Rents up at downtown apartments for first time in 2 years

(Crain’s) — A construction wave coupled with 11.2% unemployment would normally make life miserable for apartment owners, but downtown landlords are holding up surprisingly well.

The occupancy rate for top-tier downtown apartment buildings rose to 93.6% in the first quarter, up from 91.4% in the fourth quarter and 90.9% in the year-earlier period, according to Appraisal Research Counselors, a Chicago-based consulting firm.

Including concessions like free rent, net rents at Class A buildings rose to $2.16 a square foot, up 3.9% from $2.08 in the fourth quarter and 1.9% from $2.12 in first-quarter 2009. It was the first year-over-year rent increase in two years.

“There’s just huge demand for rental product downtown right now, and owners have been quick to capitalize on it,” says Appraisal Research Vice-President Ron DeVries.

Apartment demand is usually low when unemployment is high, as would-be tenants try to save money by doubling up or living with their parents. But that’s not the case downtown, where many prospective condominium buyers are renting as they wait out the depressed condominium market.

“They’re not convinced that the market has bottomed out on the ownership side,” Mr. DeVries says.

That helps explain why a much-feared surge in apartment supply so far has not kept occupancies and rents from rising. Developers have added 4,077 units to the downtown market since the beginning of 2008 and will complete another 799 by the end of the year, according to Appraisal Research.
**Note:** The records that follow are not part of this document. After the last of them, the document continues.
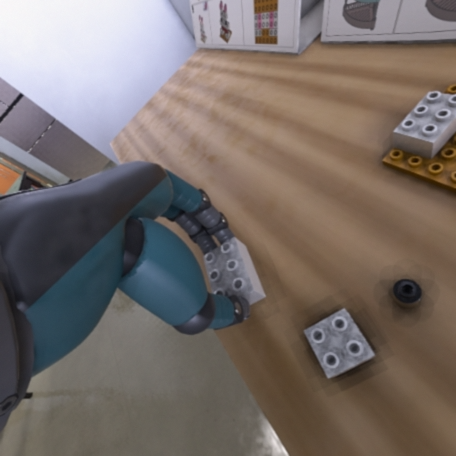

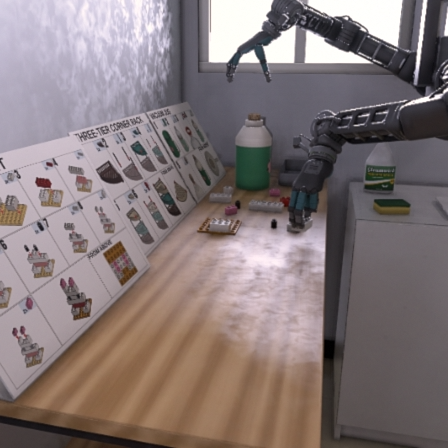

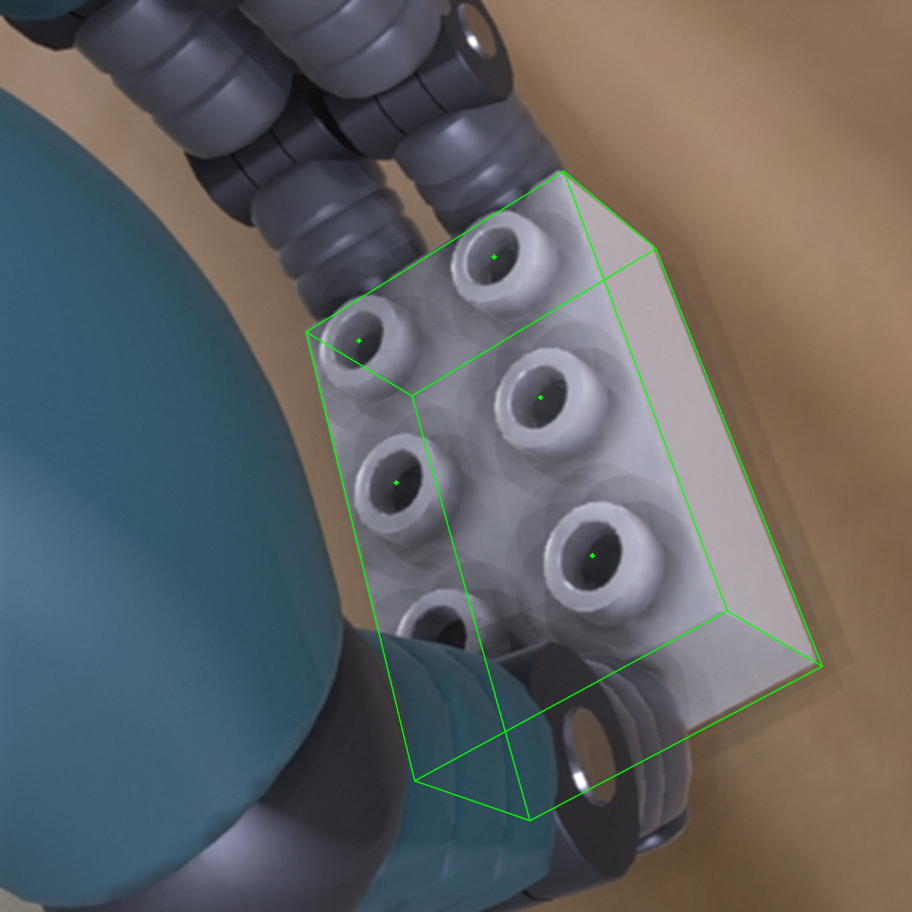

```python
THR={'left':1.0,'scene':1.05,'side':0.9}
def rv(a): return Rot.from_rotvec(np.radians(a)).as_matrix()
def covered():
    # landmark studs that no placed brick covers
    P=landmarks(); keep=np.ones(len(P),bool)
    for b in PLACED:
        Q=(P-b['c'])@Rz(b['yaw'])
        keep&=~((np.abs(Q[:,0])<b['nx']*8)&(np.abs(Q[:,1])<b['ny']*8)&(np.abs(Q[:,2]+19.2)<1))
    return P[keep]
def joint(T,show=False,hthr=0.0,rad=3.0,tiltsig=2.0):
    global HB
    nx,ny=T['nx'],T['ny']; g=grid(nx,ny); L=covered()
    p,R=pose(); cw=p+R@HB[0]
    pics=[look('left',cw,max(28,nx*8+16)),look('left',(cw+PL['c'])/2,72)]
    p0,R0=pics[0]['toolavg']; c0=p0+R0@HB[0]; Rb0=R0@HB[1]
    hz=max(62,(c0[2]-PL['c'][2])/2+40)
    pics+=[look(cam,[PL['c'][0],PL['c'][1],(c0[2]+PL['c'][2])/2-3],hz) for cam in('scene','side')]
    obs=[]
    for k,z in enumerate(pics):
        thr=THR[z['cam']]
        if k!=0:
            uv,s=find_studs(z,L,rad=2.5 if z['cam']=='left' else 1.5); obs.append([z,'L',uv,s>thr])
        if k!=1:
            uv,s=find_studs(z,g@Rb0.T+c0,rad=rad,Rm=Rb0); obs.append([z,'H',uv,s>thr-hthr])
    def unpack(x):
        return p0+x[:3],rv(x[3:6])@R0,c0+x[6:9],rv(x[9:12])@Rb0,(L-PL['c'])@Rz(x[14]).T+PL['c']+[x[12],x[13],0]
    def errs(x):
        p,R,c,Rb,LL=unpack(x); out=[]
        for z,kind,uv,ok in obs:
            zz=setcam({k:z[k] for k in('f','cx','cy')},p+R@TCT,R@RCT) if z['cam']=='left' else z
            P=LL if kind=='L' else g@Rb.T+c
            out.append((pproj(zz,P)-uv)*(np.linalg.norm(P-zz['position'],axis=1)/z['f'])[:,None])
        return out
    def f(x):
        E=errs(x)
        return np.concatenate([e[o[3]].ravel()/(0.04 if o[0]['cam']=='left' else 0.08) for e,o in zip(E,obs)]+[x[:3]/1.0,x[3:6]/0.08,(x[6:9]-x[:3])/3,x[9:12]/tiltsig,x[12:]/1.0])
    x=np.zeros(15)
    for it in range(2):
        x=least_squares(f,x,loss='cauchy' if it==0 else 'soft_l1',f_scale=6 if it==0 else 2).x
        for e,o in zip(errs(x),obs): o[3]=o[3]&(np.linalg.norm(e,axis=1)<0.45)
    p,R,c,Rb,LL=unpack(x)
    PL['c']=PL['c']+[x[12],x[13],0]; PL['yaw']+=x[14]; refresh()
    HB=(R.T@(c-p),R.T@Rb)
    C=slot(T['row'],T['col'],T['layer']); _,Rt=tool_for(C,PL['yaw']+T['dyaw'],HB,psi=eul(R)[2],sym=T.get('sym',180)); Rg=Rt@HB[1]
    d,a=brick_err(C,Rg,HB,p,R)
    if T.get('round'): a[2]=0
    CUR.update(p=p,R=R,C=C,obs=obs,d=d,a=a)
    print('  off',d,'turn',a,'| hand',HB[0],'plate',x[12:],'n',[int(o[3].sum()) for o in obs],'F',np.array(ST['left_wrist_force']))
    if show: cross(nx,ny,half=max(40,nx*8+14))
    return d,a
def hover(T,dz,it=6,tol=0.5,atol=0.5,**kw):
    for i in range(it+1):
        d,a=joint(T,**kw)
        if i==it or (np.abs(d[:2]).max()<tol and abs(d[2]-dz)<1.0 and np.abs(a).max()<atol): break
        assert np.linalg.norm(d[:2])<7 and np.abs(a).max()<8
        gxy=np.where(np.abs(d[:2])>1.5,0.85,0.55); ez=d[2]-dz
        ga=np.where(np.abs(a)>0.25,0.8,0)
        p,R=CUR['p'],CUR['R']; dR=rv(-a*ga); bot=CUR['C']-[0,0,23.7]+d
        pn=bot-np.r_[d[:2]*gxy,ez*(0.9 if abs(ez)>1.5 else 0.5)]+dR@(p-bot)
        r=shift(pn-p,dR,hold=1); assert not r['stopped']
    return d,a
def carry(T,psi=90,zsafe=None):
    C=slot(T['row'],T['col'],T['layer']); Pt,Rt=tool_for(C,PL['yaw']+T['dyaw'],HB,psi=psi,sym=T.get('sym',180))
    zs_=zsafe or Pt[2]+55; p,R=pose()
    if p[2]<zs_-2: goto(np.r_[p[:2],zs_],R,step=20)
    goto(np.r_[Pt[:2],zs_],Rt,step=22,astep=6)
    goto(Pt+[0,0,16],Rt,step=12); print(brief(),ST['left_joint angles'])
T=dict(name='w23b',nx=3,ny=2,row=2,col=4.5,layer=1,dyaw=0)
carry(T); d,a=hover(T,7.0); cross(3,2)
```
“Six months ago all of us were nervous,” says Steven Fifield, president of Chicago-based Fifield Cos., the developer of Alta at K Station, a new two-tower, 848-unit apartment project at 555 W. Kinzie St. in the West Loop.

The nerves have given way to relief. Fifield estimated it would lease about 10 units a week at Alta’s 420-unit west tower, which opened March 1. Instead, Alta is averaging more than 20 and the west tower is already 50% leased, Mr. Fifield says.

“The supply is getting absorbed substantially faster than I expected,” he says.

One key measure of demand is rising at its fastest pace of the past 10 years. The number of occupied downtown apartments rose by 2,190 units from first-quarter 2009 to first-quarter 2010, the biggest annual gain of the last decade, according to Appraisal Research.

By contrast, the number of occupied apartments fell in the last recession by more than 1,400 units.

Granted, developers are offering good deals to attract tenants, in many cases as much as two months of free rent. As a result, developers are collecting lower net rents than they projected when they broke ground, before the jobless rate soared.

And while downtown Class A net rents are rising again, they have fallen more in the current recession than they did in the last one. Net rents declined 13% from their peak in the third-quarter 2007 to their low of $2.08 a square foot in fourth-quarter 2009, according to Appraisal Research. They fell 12.4% in the prior recession.

Still, given how strong demand is, Mr. DeVries expects net rents to rise about 4% this year and occupancy to hit 95%.

“Once those jobs do start coming back, it will be fascinating to see what happens with rents,” he says.

If there is one spot where oversupply is a concern, it’s in the South Loop, where new construction and competition from condo rentals is depressing rents.

“There’s been a bit of divide in the market,” Mr. DeVries says.

But optimism is returning, with some developers already laying the groundwork for the new round of construction.

They are looking forward to 2012, when the economy is stronger and the market has had time to absorb the supply from the current development wave. After completing 2,234 units this year, downtown developers will finish none in 2011.

“There’s a lot of people talking now and trying to work up numbers for a new rental building,” Mr. DeVries says.